A TV paga estabelece seus elencos e padrões visuais



Publicado originalmente no site: http://kogut.oglobo.globo.com/noticias-da-tv

Quarta-feira, 15 de maio de 2013, 09h05

Patrícia Kogut


Os sinais da maioridade da TV por assinatura no Brasil estão expressos nos números de usuários hoje (o setor fechou 2012 com 16,2 milhões). E também nas prospecções, nos últimos tempos, com a economia aquecida, muito otimistas. Não se trata mais de um serviço para a elite. Ele chegou a inúmeros lares brasileiros e, não raro, via pacotes combo, o que mostra que a internet também está se democratizando. Ainda assim, até aqui, a TV aberta era a matriz da linguagem e dona do padrão estético da totalidade da criação televisiva. A produção do cabo era um reflexo, às vezes pálido, desse modelo.

Anteontem, assistindo a “As canalhas” (GNT) com Alessandra Colassanti no papel principal (muito bem, por sinal), caiu a ficha de que até isso começa a mudar. Os canais por assinatura, aos poucos, vêm construindo seus próprios elencos. Há, no GNT, na HBO, no Multishow, no Gloob, só para citar alguns, talentos pouco vistos nas emissoras abertas. São inúmeros os exemplos. Em “Copa Hotel”, vemos brilhar Felipe Rocha. Ele já fez uma ou outra participação em novelas da Globo, mas sua carreira foi no teatro como ator, músico e diretor. Na série do GNT, seu bom trabalho grita e não passa despercebido nem aos olhos mais distraídos. Eucir de Souza, o juiz de “(fdp)”, produção da Prodigo para a HBO, também recebeu uma chance jamais experimentada na TV aberta e deixou ótimas lembranças para o público.

De volta ao GNT, na primeira temporada de “Sessão de terapia”, vimos alguns desempenhos excepcionais.
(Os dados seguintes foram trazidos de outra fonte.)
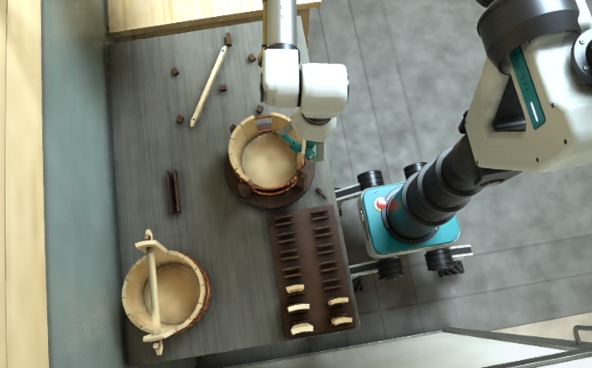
Entre eles, Sérgio Guizé, um atirador de elite e freguês do divã do programa. Foi notado por Ricardo Linhares, autor de “Saramandaia”, e convidado para um papel de destaque na novela das 23h da Globo. O mesmo aconteceu com André Frateschi. Também chamado por Linhares, interpretará o Doutor Rochinha (que na primeira versão era José Augusto Branco). Nem Guizé nem Frateschi foram formados pela TV a cabo. Ambos têm história prévia no teatro. Mas foi essa a janela que deu a eles a visibilidade que mereciam.

Dá para fazer uma lista comprida de exemplos e ela tende a crescer. Para além dos elencos, existe uma linguagem visual que chama a atenção. Ela está nas vinhetas da Globo News, as mais inspiradas de toda a televisão — além de bonitas, possuem grande poder de comunicação.

Há, entretanto, que se fazer ressalvas. A primeira, talvez a mais importante, diz respeito à confusão equivocada entre falta de qualidade e linguagem. Quando os programas do cabo são mambembes, significa que não contam com meios de produção potentes — como deveriam. Isso não pode ser aceito como uma linguagem em si. Se a TV paga está estabelecendo uma identidade estética e narrativa que ambiciona até um dia ser dominante, sua obrigação é perseguir o bom nível técnico. Programas tipo “uma câmera na mão e vamos nessa” têm pouco espaço num ambiente que se pretende adulto. Maioridade também é capacidade de competir.